1. It should be market-based. That is, developments should reflect natural trends among patients and professionals. Rather than attempting to impose any particular system, a federal "coordinator" would advise public officials on policy reforms needed to eliminate unnecessary legal or regulatory restrictions on improved information-sharing, support and promote medical ethics, and truly protect medical privacy. This should include repealing the privacy rule under HIPAA and removing any and all barriers to private contracting to control disclosures.

2. It should respect rather than override state privacy protection laws. Ultimately, the decision on sharing medical records should rest with the patient. States may properly choose somewhat different levels of protection and enforcement. There is no justification for the national government to eliminate such differences, especially by reducing privacy guarantees.

3. It should rely on "opt in" rather than "opt out" or especially "no choice." That is, patients, doctors, nurses, and others should be left to decide whether or not to cooperate with federal efforts. The benefit of uniformity does not override the importance of liberty. Many people will be naturally reluctant to risk their medical privacy even when national officials appear to be well-intentioned and national efforts look well-designed. But respecting such suspicions is the essence of a free society. Public officials always have seemingly "good" reasons for violating people's liberty. Attempts to override patient privacy rights are no different.
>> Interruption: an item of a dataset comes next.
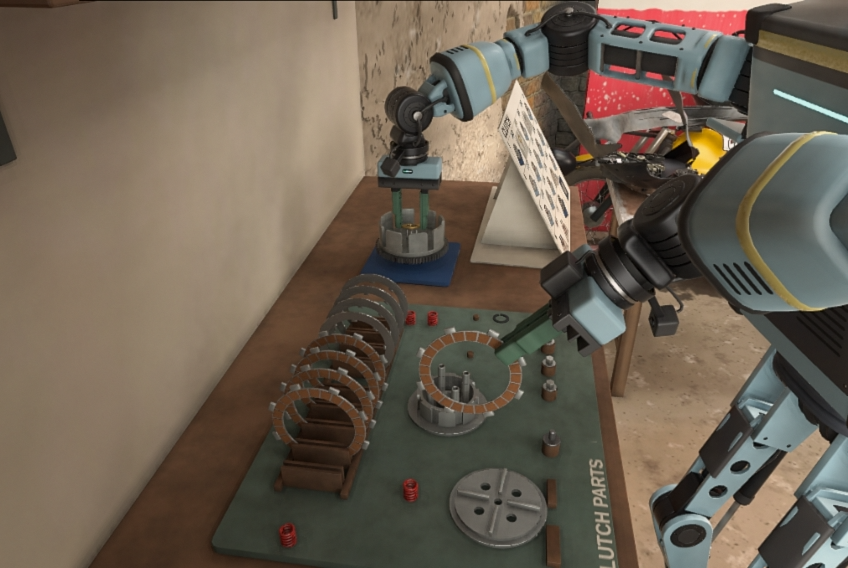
If the right to privacy means anything, it should ensure that Americans control access to their health information. The benefits of computerizing and sharing information are real. But so are people's fears that simplified access to those newly convenient records will be abused. Congress will fail in its most basic duty to protect people's personal liberties if it approves H.R. 4157.

Michael D. Ostrolenk is a member of the AAPS government affairs team in Washington, D.C.